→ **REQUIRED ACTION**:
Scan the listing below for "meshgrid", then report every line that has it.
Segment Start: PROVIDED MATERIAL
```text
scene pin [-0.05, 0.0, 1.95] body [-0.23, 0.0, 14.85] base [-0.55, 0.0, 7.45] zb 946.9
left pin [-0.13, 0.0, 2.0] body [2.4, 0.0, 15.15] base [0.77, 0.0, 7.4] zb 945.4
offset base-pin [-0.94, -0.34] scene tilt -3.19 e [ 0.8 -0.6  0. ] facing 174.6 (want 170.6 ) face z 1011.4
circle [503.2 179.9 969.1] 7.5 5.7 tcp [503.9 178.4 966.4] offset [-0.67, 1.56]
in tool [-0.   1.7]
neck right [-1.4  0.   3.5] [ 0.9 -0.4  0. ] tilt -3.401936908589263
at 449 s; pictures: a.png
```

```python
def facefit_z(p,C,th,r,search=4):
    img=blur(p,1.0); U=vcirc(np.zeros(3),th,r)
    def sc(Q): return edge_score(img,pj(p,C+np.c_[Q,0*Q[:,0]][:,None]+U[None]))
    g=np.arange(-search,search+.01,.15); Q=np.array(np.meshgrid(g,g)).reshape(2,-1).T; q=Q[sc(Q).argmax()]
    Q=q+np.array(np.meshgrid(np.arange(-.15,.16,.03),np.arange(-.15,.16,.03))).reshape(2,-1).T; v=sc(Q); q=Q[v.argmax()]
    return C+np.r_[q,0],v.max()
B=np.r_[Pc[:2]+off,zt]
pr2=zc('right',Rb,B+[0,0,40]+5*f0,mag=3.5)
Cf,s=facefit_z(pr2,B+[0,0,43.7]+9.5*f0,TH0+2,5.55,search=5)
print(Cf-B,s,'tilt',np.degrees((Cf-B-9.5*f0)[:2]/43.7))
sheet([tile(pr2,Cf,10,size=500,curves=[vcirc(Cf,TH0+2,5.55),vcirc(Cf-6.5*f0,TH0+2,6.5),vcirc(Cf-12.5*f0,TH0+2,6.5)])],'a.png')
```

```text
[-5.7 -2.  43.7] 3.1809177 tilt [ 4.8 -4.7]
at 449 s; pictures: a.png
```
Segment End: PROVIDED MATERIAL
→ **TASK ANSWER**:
    g=np.arange(-search,search+.01,.15); Q=np.array(np.meshgrid(g,g)).reshape(2,-1).T; q=Q[sc(Q).argmax()]
    Q=q+np.array(np.meshgrid(np.arange(-.15,.16,.03),np.arange(-.15,.16,.03))).reshape(2,-1).T; v=sc(Q); q=Q[v.argmax()]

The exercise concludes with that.